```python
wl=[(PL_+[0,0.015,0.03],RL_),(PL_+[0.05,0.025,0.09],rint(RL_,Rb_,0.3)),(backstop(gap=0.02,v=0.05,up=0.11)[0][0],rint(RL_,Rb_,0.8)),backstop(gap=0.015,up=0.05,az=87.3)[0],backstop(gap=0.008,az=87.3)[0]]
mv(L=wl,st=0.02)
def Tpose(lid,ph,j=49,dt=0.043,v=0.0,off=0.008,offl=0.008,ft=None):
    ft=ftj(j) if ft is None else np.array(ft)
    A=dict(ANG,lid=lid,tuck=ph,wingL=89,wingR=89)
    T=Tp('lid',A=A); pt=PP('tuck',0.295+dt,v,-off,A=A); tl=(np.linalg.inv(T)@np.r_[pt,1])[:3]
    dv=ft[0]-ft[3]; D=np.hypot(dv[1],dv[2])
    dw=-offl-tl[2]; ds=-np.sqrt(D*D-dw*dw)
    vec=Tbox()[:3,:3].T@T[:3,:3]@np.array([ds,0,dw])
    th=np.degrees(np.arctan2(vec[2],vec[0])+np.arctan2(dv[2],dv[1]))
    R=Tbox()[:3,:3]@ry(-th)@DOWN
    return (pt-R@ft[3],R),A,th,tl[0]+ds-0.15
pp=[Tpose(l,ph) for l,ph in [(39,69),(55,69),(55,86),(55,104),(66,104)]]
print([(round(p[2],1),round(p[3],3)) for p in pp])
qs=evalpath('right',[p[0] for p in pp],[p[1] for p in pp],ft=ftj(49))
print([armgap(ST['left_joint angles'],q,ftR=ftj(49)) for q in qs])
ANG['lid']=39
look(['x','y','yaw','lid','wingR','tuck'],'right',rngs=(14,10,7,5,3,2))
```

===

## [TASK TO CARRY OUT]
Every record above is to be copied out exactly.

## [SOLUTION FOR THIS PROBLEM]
```python
wl=[(PL_+[0,0.015,0.03],RL_),(PL_+[0.05,0.025,0.09],rint(RL_,Rb_,0.3)),(backstop(gap=0.02,v=0.05,up=0.11)[0][0],rint(RL_,Rb_,0.8)),backstop(gap=0.015,up=0.05,az=87.3)[0],backstop(gap=0.008,az=87.3)[0]]
mv(L=wl,st=0.02)
def Tpose(lid,ph,j=49,dt=0.043,v=0.0,off=0.008,offl=0.008,ft=None):
    ft=ftj(j) if ft is None else np.array(ft)
    A=dict(ANG,lid=lid,tuck=ph,wingL=89,wingR=89)
    T=Tp('lid',A=A); pt=PP('tuck',0.295+dt,v,-off,A=A); tl=(np.linalg.inv(T)@np.r_[pt,1])[:3]
    dv=ft[0]-ft[3]; D=np.hypot(dv[1],dv[2])
    dw=-offl-tl[2]; ds=-np.sqrt(D*D-dw*dw)
    vec=Tbox()[:3,:3].T@T[:3,:3]@np.array([ds,0,dw])
    th=np.degrees(np.arctan2(vec[2],vec[0])+np.arctan2(dv[2],dv[1]))
    R=Tbox()[:3,:3]@ry(-th)@DOWN
    return (pt-R@ft[3],R),A,th,tl[0]+ds-0.15
pp=[Tpose(l,ph) for l,ph in [(39,69),(55,69),(55,86),(55,104),(66,104)]]
print([(round(p[2],1),round(p[3],3)) for p in pp])
qs=evalpath('right',[p[0] for p in pp],[p[1] for p in pp],ft=ftj(49))
print([armgap(ST['left_joint angles'],q,ftR=ftj(49)) for q in qs])
ANG['lid']=39
look(['x','y','yaw','lid','wingR','tuck'],'right',rngs=(14,10,7,5,3,2))
```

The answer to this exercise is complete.